Asosiasi Pengusaha Indonesia (APINDO) menilai Usaha Mikro Kecil dan Menengah (UMKM) yang ikut masuk dalam rantai pasok global hanya mencapai 4%. Angka ini lebih rendah dibandingkan dengan negara tetangga Indonesia, seperti Vietnam dan Thailand.
Ketua Umum APINDO Shinta Kamdani mengatakan saat ini jumlah UMKM di Indonesia mencapai 66 juta dan berkontribusi cukup tinggi ke Produk Domestik Bruto (PBD) sebesar 61%. Kendati begitu, Shinta menilai UMKM dalam negeri masih menghadapi sejumlah tantangan, termasuk minimnya keterhubungan UMKM dengan rantai pasok dan nilai tambah, baik domestik maupun global.
“Berdasarkan data Bappenas dan Kementerian UMKM, dari total UMKM yang ada, hanya 7% yang terhubung dengan rantai pasar domestik dan hanya 4% yang masuk dalam global value chain. Dibandingkan dengan negara lain di kawasan, angka ini masih sangat rendah,” kata Shinta dalam acara Diplomat Success Challenge, di Hallf Patiunus, Jakarta Selatan, Jumat (13/6/2025).
Selain itu, Shinta menilai porsi UMKM yang dapat ekspor juga masih terbatas, hanya sebesar 15,7%. Angka-angka di atas dinilai masih lebih rendah dibandingkan dengan negara tetangga, seperti Vietnam dan Thailand.
Sebagai pembanding, Shinta menyebut Vietnam berhasil mengumpulkan 20% pelaku UMKM masuk di pasar global.

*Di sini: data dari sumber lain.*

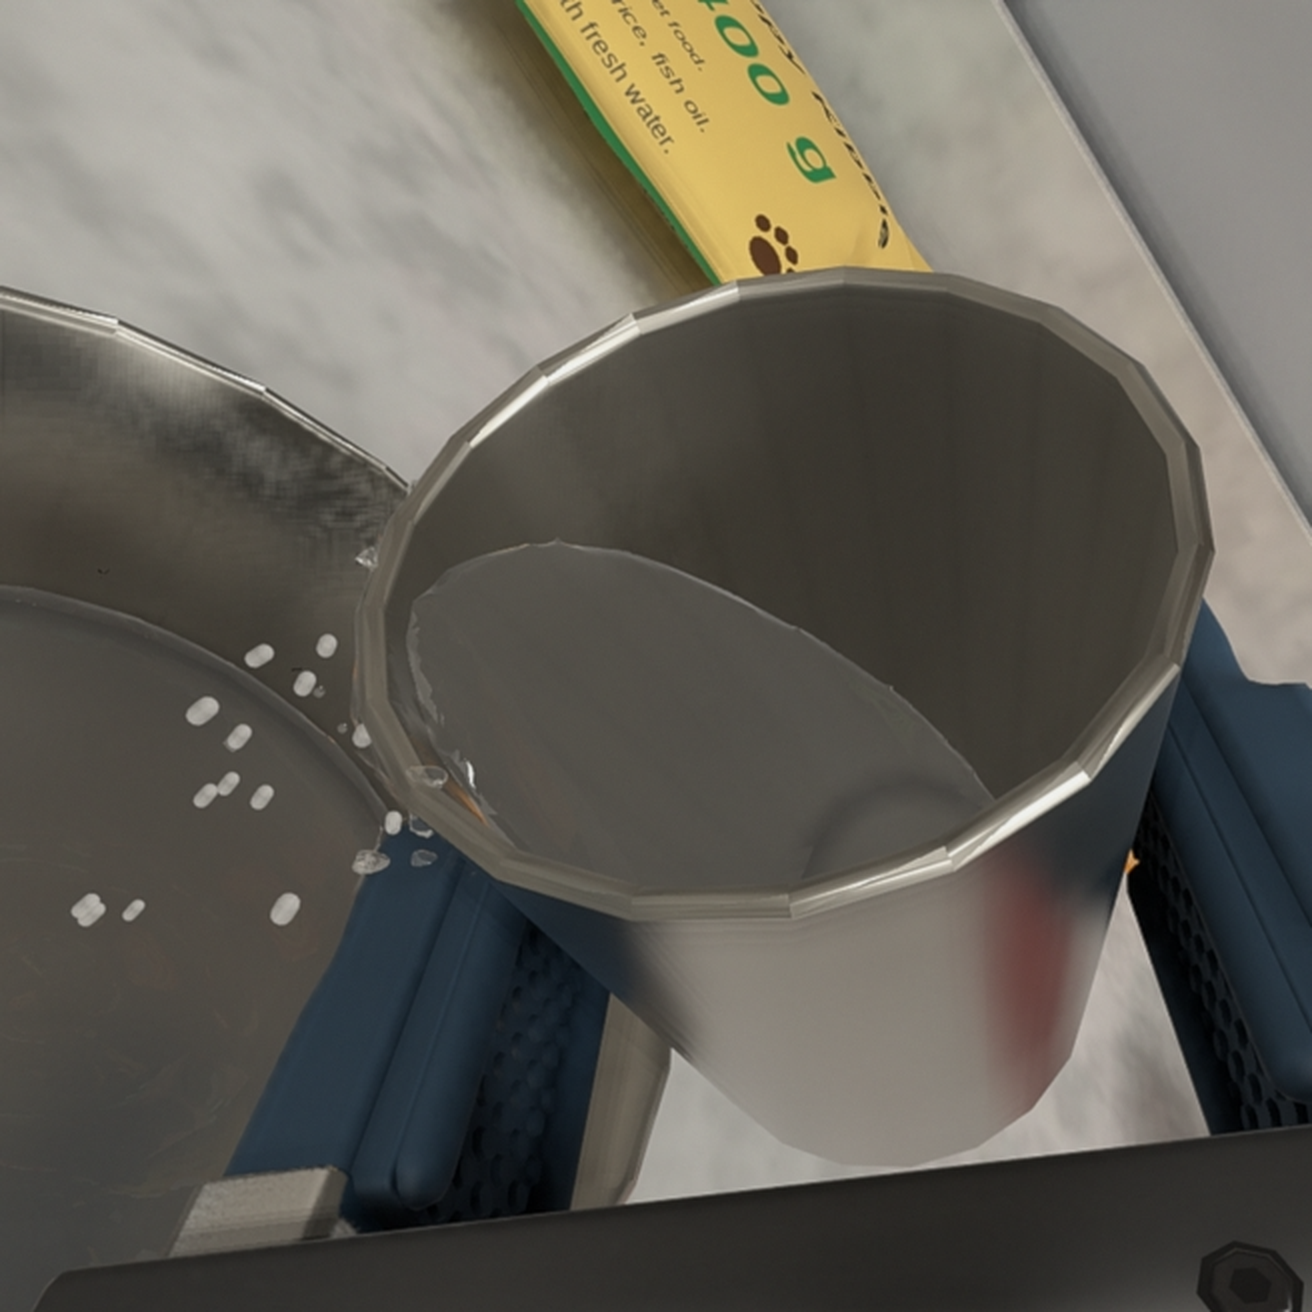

Di Thailand, UMKM yang telah melakukan ekspor mencapai 29%.
“Sebagai pembandingan Vietnam berhasil mengumpulkan 20% UMKM-nya di pasar global. Selain itu kontribusi UMKM yang ekspor nasional juga masih sangat berbatas hanya sebesar 15,7%. Kalau kita bandingkan dengan Thailand misalnya itu bisa sampai 29%,” terang Shinta.
Adapun tantangan lainnya, yakni akses yang terbatas ke sumber daya yang esensial. Berdasarkan survei yang dilakukan APINDO yang melibatkan lebih dari 2.000 perusahaan, 51% UMKM menghadapi keterbatasan dalam akses keuangan, modal, serta proses yang birokratis. Shinta menjelaskan UMKM juga masih menghadapi biaya pinjaman yang tinggi.

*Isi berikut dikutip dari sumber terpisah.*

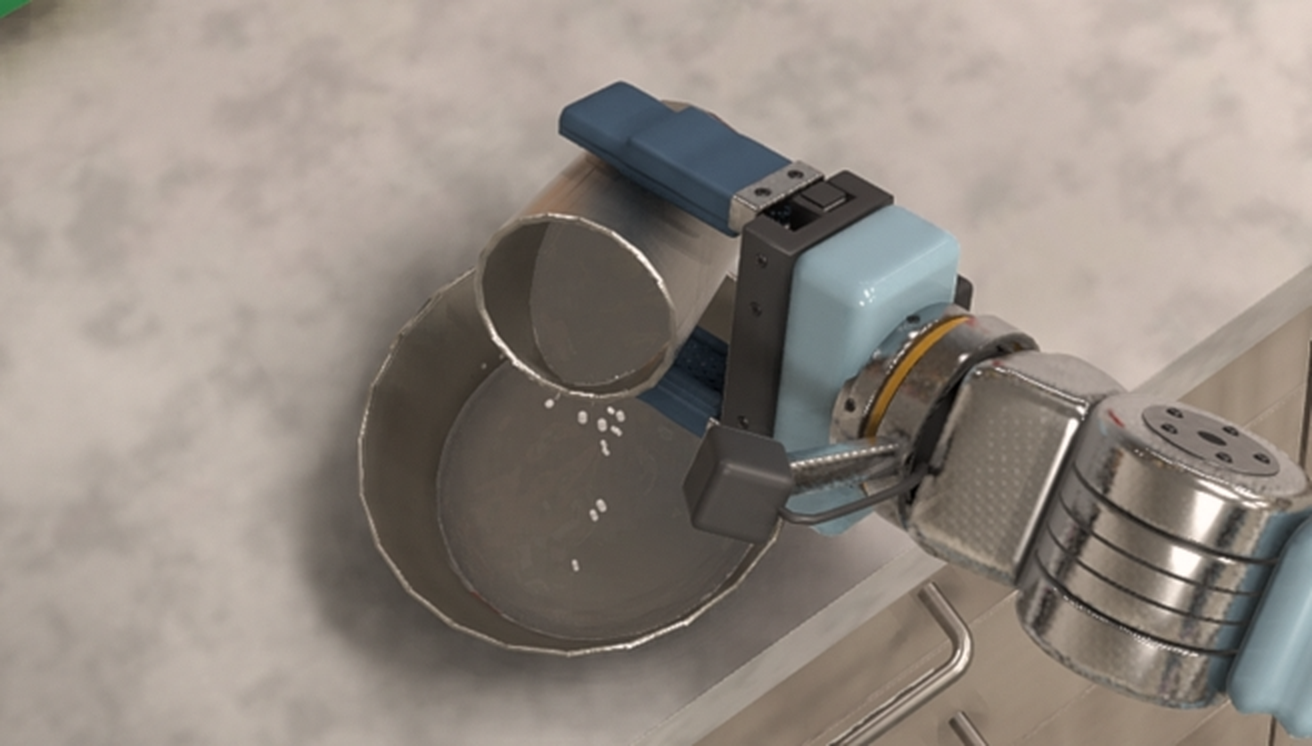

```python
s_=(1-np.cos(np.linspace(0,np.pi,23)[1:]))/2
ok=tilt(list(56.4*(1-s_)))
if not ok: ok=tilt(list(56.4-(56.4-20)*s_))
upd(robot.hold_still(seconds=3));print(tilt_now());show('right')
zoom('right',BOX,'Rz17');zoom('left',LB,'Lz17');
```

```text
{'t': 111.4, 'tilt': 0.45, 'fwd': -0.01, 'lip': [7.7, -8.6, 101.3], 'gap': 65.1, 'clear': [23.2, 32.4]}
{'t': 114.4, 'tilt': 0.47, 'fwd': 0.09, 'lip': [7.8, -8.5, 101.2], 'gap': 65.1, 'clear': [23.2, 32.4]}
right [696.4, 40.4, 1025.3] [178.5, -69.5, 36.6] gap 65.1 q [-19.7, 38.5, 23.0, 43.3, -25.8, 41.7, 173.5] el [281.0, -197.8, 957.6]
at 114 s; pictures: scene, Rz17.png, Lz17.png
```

Masih berdasarkan hasil riset APINDO, lebih dari 80% UMKM masih bergantung pada pendanaan pribadi untuk memulai usahanya. Bahkan, sebanyak 35% UMKM mengungkapkan kesulitan dalam akses modal, pemasaran, hingga promosi. Tak hanya itu, saat ini hanya 9% UMKM yang mempunyai akses ke alat dan teknologi yang sesuai.
“Jadi ini mungkin juga masukan-masukan yang kami mau sampaikan ke Kementerian UMKM. Seperti biasa semua sudah ketahui, yang sekarang kita sama-sama cari adalah solusinya bagaimana supaya angka-angka ini bisa diperbaiki,” tambah Shinta.
Menurut Shinta, UMKM akan menjadi kekuatan nasional apabila pemerintah serta pengusaha juga membuka akses seluas-luasnya bagi siapapun yang ingin memulai perjalanan sebagai pelaku UMKM. Pembatasan akses, lanjut Shinta, bukanlah pilihan moral.
“Ketika setiap individu diberi ruang untuk tumbuh dan mencipta, kita akan melihat dengan sangat jelas bahwa kekuatan sejati ekonomi Indonesia doesn’t beside in the tower of capital, tapi di tangan puluhan juta UMKM yang bergerak serentak dan sabar sampai berakhir,” tutur Shinta.